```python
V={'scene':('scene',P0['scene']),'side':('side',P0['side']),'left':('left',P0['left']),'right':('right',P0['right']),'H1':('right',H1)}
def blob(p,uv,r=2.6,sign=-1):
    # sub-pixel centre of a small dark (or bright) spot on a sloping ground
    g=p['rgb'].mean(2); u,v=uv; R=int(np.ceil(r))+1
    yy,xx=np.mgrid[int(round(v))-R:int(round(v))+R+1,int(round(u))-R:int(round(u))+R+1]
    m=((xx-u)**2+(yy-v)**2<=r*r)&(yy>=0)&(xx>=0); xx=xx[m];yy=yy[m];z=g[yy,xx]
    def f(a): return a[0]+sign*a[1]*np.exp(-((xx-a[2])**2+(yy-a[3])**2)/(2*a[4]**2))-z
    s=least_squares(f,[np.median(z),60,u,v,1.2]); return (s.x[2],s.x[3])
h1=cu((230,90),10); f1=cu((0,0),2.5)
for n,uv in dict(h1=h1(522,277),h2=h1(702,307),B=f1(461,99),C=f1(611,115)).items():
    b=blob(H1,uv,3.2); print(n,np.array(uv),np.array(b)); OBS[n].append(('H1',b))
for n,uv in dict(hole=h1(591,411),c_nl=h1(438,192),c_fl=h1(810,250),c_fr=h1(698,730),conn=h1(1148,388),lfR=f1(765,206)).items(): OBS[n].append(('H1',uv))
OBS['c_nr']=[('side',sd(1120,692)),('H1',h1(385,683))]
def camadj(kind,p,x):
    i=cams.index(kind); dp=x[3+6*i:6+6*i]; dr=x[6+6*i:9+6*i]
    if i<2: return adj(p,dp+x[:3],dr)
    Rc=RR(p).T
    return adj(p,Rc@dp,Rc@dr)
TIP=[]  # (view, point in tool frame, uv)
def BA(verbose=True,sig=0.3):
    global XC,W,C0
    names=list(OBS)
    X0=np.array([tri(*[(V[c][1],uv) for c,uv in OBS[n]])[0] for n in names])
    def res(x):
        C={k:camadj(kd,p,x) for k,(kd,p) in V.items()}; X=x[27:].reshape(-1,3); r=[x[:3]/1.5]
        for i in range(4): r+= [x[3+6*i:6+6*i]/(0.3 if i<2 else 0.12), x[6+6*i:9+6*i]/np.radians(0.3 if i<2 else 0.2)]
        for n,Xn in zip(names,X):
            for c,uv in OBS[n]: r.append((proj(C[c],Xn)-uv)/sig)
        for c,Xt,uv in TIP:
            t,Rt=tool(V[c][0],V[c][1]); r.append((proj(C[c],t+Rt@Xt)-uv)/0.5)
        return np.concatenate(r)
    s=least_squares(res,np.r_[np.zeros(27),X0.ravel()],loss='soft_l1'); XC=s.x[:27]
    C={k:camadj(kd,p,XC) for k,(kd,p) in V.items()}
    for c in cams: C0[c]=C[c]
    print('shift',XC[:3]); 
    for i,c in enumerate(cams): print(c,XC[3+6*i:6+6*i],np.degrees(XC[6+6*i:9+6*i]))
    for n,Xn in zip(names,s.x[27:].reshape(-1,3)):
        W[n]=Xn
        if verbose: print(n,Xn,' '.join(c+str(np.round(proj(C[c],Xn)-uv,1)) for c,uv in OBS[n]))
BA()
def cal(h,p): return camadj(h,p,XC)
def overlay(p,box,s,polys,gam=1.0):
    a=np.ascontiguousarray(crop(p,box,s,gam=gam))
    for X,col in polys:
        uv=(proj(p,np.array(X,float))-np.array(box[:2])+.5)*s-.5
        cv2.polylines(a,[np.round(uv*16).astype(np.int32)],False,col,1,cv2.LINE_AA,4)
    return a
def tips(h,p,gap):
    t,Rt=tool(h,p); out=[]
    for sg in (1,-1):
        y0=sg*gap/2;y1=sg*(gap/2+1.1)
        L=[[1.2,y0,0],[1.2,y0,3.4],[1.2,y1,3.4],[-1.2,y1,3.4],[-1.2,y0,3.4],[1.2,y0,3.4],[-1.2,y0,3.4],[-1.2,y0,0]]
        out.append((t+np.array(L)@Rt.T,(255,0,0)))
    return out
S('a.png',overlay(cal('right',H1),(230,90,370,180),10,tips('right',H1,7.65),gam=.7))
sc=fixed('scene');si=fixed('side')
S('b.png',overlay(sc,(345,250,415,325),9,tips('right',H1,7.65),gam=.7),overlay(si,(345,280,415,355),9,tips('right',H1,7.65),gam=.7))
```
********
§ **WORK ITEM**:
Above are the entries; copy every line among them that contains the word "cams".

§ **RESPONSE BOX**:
    i=cams.index(kind); dp=x[3+6*i:6+6*i]; dr=x[6+6*i:9+6*i]
    for c in cams: C0[c]=C[c]
    for i,c in enumerate(cams): print(c,XC[3+6*i:6+6*i],np.degrees(XC[6+6*i:9+6*i]))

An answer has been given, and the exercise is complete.